Soesilo Toer saat diwawancarai reporter BP2M (22/2) [Doc. BP2M]


BP2M - Soesilo Toer tidak “numpang beken”  nama besar Pramoedya Ananta Toer dalam menulis buku-bukunya, termasuk ketika ia menulis buku Pram dalam Kelambu. “Buku ini adalah seri kedua dari lima buku tentang Pramoedya yang rencananya akan saya tulis,” kata Soesilo Toer dalam diskusi dan bedah buku Pram dalam Kelambu di Rumah Buku Simpul Semarang (RBSS), Minggu (22/2).

Adik kandung Pram tersebut mengatakan dibandingkan seri pertamanya, Pram dari Dalam (2013), buku keduanya ini menekankan penceritaan tentang Pram dari perspektif keluarga. “Kelambu identik dengan keluarga.

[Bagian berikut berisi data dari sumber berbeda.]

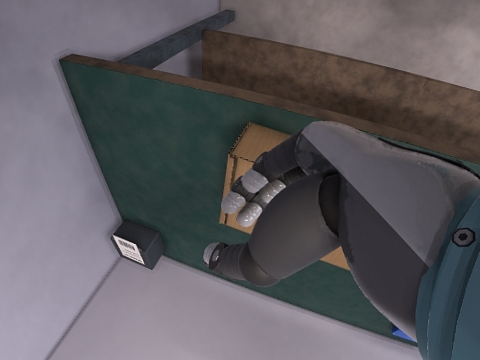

Saya tuturkan semua tentang Pram, baik bagus maupun jelek.”

Doktor lulusan Institut Plekhanov Uni Soviet (sekarang Rusia) tersebut kepada para peserta diskusi mengungkapkan, Pram memang seorang sastrawan besar Indonesia. Karyanya dinikmati jutaan orang bahkan meraih nominasi penghargaan Nobel tujuh kali berturut-turut, tetapi untuk urusan keluarga Pram benar-benar sengsara.

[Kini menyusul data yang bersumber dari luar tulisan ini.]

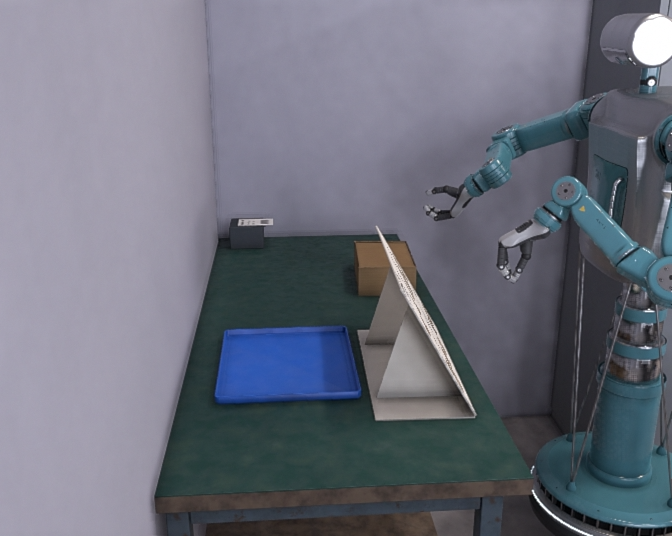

“Dua kali Pram menikah. Seleranya mengenai wanita benar-benar jelek. Selera babu,” celetuknya ketika mengenang kakaknya yang meninggal sembilan tahun lalu. “Pram bahkan pernah diusir dari rumah oleh istrinya karena banyak hutang,” tegasnya sembari tersenyum.

Bukan menjadi permasalahan bagi diri Pram mengenai keluarganya, dia mampu menghasilkan karya besar dari hasil renungan permasalahannya. “ Pram di manapun selalu merenung, sampai di kamar mandi pun begitu. Kebiasaan merenungnya dapat menghasilkan karya,” ceritanya.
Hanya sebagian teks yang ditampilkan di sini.